Перед тем как вернуться на юг, Поль провел некоторое время вместе с семейством Шоке в Аттенвиле, в Нормандии. Шоке наконец освободился от своих личных денежных затруднений благодаря получению неожиданного наследства, но счастливым себя не чувствовал из-за смерти своей единственной дочери. Поль написал его портрет и вернулся в Экс. Этим же летом на юг к нему приехал Ренуар с женой и сыном, чтобы отдать визит, нанесенный Полем в прошлом году. Ренуар снял жилье у Кони ля в Монбриане и провел там несколько месяцев.
Двадцать третьего октября в возрасте 88 лет умер Луи-Огюст. При разделе его имущества Поль получил около четырехсот тысяч франков. Наконец-то он мог избавиться от всех своих денежных затруднений и связанных с этим страхов. Но в то же время он со свойственными ему возрастающими страхами почувствовал в таком освобождении новую опасность. Долгое ожидание смерти отца наконец закончилось и ударило по нему самому. Когда мы прибавим к этому все остальные удары, обрушившиеся на Поля в 1885 и 1886 годах — неудачу в сразу оборвавшемся любовном приключении, унижение, которому он подвергся, отведенный чуть не под конвоем к алтарю с женщиной, уже давно ничего не значившей для него, и то потрясение, которое он испытал, читая «Творчество», мы можем понять, почему он, в возрасте сорока семи лет, был уже вполне старым человеком, уверенным, что смерть не заставит себя долго ждать; здоровье его было совсем расшатано. Но поскольку самое худшее уже свершилось и ему больше нечего было бояться, кроме как возможности стать инвалидом, неспособным к работе, то он посвятил себя своему искусству с возросшим усердием. Сознание того, что у него мало времени, могло бы деморализовать другого человека, но у Сезанна это стало источником неиссякаемой силы, заставлявшей его вкладывать всю оставшуюся энергию в чрезвычайно сосредоточенное изучение натуры и попытки самовыражения. Этот род давления издавна двигал им, но лишь теперь он достиг своей крайней величины. Сезанн не просто нуждался в постоянной работе, он также нуждался в том, чтобы посвятить все свои силы битве за углубленное понимание чувства цвета и формы, точнее, цветоформы, то есть модуляций цветовых планов, компонующих пространство.

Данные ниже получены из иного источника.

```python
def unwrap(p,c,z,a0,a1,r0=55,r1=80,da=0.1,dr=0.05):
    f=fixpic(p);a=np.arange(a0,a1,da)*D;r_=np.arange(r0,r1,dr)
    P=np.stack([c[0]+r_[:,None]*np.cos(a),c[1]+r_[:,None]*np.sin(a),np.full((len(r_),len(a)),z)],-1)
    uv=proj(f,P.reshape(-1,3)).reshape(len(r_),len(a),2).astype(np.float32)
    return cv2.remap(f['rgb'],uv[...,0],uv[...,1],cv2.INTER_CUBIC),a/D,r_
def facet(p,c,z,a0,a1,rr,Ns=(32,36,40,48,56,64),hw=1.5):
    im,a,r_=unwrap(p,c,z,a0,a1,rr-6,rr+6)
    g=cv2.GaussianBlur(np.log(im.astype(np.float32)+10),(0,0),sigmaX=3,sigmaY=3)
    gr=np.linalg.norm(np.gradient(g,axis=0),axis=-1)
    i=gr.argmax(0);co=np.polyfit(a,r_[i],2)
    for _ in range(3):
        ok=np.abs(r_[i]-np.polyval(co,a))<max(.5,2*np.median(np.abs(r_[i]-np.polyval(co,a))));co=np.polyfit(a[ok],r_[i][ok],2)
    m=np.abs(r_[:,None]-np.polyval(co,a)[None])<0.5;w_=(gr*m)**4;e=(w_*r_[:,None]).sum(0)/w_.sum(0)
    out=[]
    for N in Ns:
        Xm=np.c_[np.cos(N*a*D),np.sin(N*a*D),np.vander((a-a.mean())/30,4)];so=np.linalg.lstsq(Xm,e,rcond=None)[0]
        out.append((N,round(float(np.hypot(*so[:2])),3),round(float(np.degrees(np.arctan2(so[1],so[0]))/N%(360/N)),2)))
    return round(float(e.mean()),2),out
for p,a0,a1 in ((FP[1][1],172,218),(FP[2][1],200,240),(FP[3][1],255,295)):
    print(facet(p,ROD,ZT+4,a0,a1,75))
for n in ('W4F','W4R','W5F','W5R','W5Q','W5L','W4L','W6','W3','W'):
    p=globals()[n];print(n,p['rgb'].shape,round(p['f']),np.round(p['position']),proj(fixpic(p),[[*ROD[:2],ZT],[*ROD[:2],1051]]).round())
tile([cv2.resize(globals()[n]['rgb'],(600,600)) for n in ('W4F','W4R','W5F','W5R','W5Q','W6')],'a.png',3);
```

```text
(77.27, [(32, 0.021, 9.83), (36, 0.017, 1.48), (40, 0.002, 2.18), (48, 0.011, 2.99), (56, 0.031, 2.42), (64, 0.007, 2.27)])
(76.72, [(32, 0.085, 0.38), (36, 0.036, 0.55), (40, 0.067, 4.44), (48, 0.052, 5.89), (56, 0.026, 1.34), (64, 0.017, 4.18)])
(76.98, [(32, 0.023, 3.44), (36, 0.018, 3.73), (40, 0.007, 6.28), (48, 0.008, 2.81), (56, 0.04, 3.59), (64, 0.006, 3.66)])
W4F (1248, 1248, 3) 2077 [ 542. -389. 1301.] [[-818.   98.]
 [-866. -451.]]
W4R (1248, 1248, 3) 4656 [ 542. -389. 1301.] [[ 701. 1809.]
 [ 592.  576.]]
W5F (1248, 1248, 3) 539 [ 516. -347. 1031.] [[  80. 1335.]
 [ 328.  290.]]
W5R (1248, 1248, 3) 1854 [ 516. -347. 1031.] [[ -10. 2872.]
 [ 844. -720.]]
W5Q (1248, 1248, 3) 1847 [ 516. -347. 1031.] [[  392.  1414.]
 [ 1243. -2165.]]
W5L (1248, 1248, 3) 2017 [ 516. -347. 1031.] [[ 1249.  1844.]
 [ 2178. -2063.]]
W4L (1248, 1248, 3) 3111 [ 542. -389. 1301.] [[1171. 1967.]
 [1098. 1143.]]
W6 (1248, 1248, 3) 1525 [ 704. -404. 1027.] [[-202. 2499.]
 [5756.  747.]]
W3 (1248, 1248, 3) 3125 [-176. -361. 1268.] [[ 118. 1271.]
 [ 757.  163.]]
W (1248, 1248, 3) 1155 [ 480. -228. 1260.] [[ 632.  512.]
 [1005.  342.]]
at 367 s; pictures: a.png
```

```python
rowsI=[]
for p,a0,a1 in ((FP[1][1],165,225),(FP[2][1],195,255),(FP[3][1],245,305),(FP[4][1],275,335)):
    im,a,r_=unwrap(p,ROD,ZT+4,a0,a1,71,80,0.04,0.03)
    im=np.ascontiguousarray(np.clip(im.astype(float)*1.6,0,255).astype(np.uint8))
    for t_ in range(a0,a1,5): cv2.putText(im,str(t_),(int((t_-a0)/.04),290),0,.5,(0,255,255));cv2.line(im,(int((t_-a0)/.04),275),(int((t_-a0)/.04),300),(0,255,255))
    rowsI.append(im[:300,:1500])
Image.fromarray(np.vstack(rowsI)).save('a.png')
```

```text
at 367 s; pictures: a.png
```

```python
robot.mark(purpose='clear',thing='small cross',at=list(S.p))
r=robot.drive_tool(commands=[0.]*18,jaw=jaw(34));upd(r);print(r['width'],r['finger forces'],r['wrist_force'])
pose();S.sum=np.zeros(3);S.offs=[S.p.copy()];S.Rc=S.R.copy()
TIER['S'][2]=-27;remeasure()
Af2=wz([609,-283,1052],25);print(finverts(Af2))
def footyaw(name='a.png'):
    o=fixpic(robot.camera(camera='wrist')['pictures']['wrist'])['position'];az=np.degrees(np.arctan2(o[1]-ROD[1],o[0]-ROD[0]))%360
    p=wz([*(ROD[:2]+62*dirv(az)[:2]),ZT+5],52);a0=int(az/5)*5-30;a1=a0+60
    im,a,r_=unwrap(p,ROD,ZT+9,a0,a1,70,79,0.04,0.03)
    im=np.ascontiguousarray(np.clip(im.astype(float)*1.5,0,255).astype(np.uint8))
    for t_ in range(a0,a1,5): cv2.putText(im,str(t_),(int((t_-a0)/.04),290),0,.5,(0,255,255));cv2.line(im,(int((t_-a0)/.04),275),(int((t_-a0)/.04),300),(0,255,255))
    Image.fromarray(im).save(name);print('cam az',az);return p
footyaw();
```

Глава 3Снова вперед(1887–1889)
1887 год Поль провел на юге, неустанно работая. Его состояние того времени выражает «Автопортрет с палитрой». Погруженность в работу выражена тем, что линии палитры и мольберта ограждают художника и составляют своего рода жесткую, держащую взаперти фигуру художника структуру. Этот эффект еще усиливается тем, что вверху и слева оставлено свободное пространство, а также тем, как моделирована фигура. Тело как бы вырастает из ограждающего «ящика», но вместе с тем и поглощается им. Возникает впечатление, что человек одновременно и свободен, и связан. М. Шапиро писал об этом портрете: «На лице, выписанном широкими угловатыми плоскостями, внутренняя граница волос и бороды изгибается той же линией, что и закругленная сторона палитры. Выступ бороды на щеке соответствует выступающему из палитры большому пальцу, а также внутренняя линия бороды симметрична лацкану пиджака под ней. Таким образом одна из самых человечных деталей сопрягается с формами вещного мира, и все в равной степени стабильно и четко. Подобная слитость достигает наивысшей точки в удивительном совпадении линии палитры и рукава, которые по вертикали образуют как будто одно тело, параллельное раме».
Совершенно плоская палитра без всяких перспективных сокращений или пространственных ракурсов выглядит преградой, которая защищает собственный мир художника, мир сосредоточенности и одиночества. Лицо, и в особенности глаза, не закончено, но это, пожалуй, лишь усиливает впечатление дикой, неприрученной силы. Художник слишком погружен в созерцаемую им реальность, чтобы казаться живым в обычном смысле. Его жизнь стала одним целым с актом творения. Он и удален от мира, и мощно в нем присутствует.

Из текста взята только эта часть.